Sixteen tracks, none by the obvious names. No Kraftwerk, no Tangerine Dream, no Can. Instead the network around them: Michael Rother’s “Feuerland” from his 1977 solo debut, featuring Jaki Liebezeit of Can on drums — connecting two of Krautrock’s defining acts through one track. Cluster’s “Sowiesoso,” produced by Conny Plank, the engineer who also produced Kraftwerk’s early albums and all of Neu!‘s records. Faust’s “Jennifer.” Popol Vuh’s score for Werner Herzog’s Heart of Glass. Eno’s “No One Receiving.” The compilation maps the terrain around the famous peaks rather than climbing them again.

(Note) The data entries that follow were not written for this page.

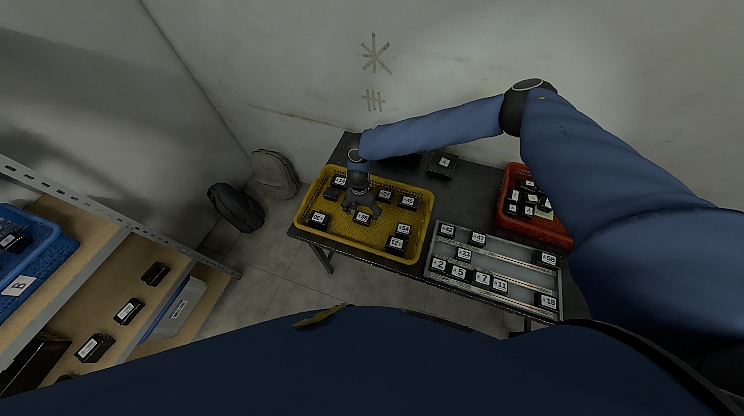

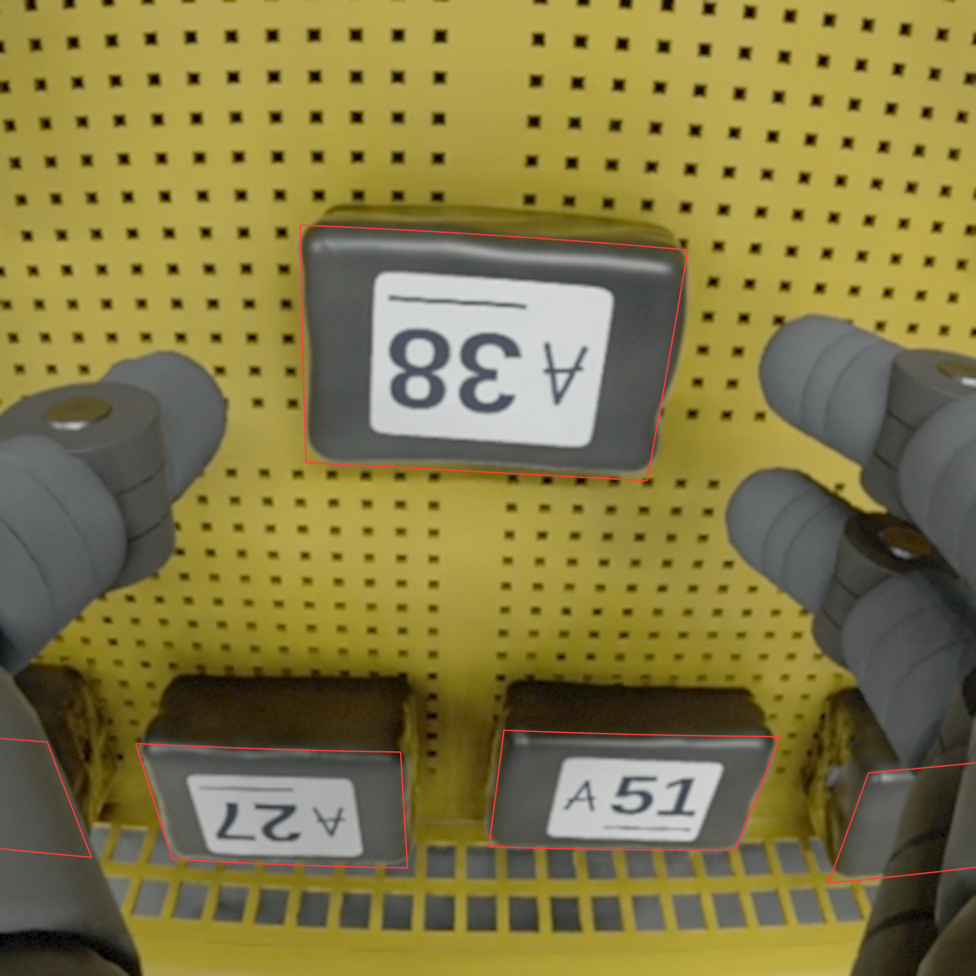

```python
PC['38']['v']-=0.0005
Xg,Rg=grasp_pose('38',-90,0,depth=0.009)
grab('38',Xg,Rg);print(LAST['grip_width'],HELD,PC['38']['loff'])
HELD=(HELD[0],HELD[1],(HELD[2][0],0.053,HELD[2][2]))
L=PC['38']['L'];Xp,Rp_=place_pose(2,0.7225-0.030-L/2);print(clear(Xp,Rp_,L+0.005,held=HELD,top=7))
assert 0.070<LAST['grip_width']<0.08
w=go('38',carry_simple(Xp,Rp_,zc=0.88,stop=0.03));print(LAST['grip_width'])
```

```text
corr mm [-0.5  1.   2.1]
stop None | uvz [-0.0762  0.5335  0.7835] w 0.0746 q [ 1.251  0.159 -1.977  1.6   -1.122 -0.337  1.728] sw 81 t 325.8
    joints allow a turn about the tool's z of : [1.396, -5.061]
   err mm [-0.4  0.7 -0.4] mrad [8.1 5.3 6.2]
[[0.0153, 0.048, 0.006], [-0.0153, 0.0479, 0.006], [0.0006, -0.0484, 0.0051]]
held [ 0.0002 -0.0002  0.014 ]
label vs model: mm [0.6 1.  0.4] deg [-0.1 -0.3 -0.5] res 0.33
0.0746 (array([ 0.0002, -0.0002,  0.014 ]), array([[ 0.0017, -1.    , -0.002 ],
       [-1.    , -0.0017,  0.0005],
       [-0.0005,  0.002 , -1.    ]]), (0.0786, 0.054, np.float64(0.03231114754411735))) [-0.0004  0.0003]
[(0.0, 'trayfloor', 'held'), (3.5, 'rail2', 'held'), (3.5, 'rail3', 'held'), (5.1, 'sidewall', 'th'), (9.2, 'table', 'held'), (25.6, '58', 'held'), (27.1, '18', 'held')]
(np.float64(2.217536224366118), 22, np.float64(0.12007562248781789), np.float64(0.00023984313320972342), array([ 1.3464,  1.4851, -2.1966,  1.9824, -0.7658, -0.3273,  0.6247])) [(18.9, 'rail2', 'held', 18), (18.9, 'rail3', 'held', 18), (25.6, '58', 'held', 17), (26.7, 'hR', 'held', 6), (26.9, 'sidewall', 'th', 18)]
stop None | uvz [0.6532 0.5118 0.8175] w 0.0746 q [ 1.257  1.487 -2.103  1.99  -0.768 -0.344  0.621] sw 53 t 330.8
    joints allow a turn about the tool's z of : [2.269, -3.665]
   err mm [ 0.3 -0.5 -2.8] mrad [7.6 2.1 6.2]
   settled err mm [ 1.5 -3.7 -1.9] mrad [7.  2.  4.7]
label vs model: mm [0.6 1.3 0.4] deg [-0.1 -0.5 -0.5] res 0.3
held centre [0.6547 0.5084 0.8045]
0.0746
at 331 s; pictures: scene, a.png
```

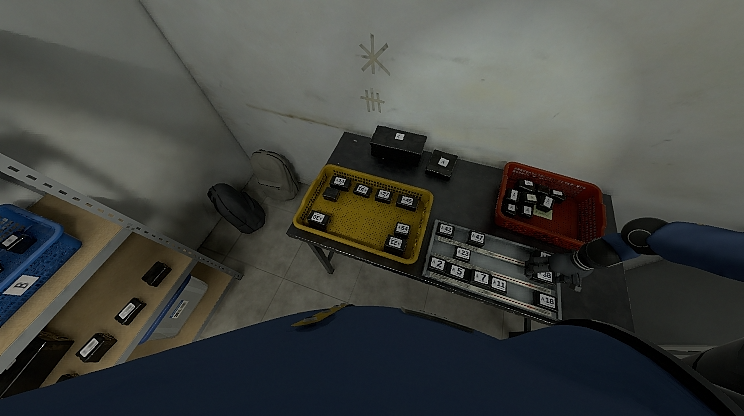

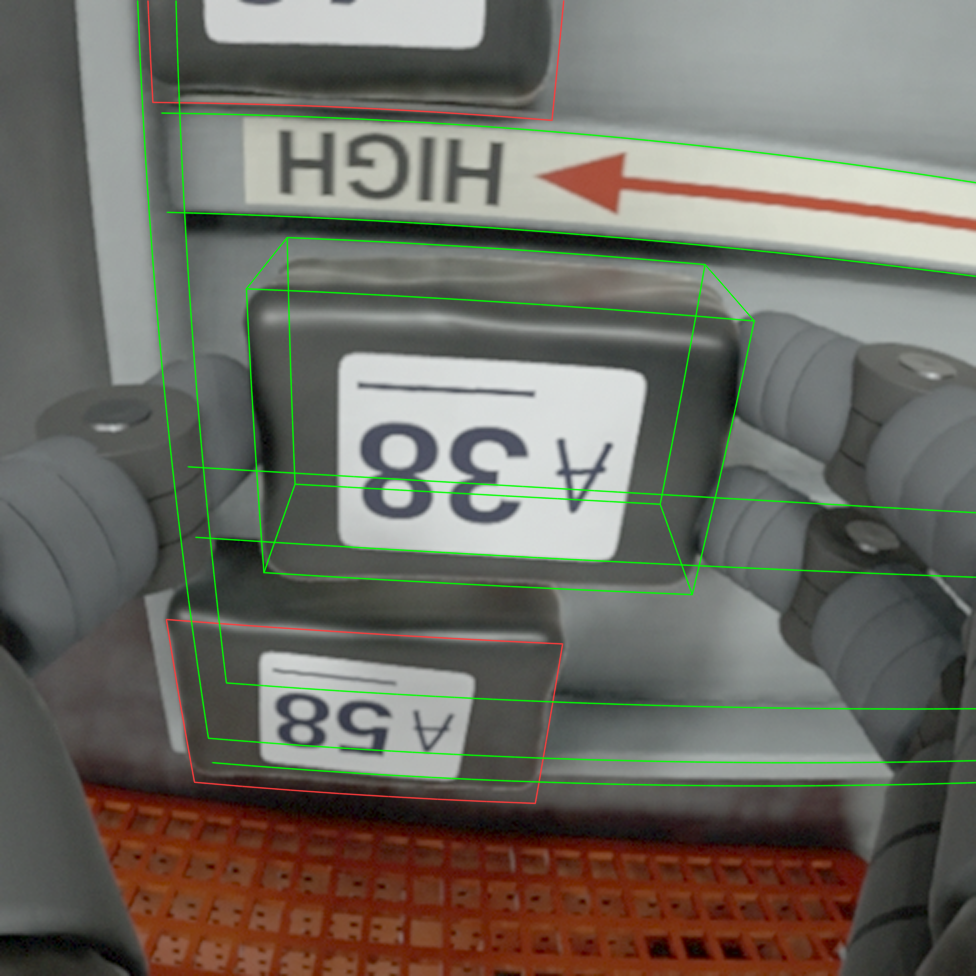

The reach is wider than Germany. Cortex’s “Troupeau Bleu” represents the French jazz-funk scene — a track recorded in two days in 1975 that became one of hip-hop’s most sampled records, used by MF DOOM, Madlib, and Tyler, the Creator. Piero Umiliani and Toni Esposito bring the Italian library music and percussion traditions. The opening track credits Rubba but is actually Karl Jenkins and Mike Ratledge of Soft Machine under a pseudonym. Stanley and Wood’s thesis is that the European experimental movement of the 1970s was continent-wide, not just German — a shared sensibility around motorik rhythm, electronic texture, and the rejection of Anglo-American blues-rock conventions. Bowie and Iggy were receivers, not originators. The jukebox was already playing when they walked in.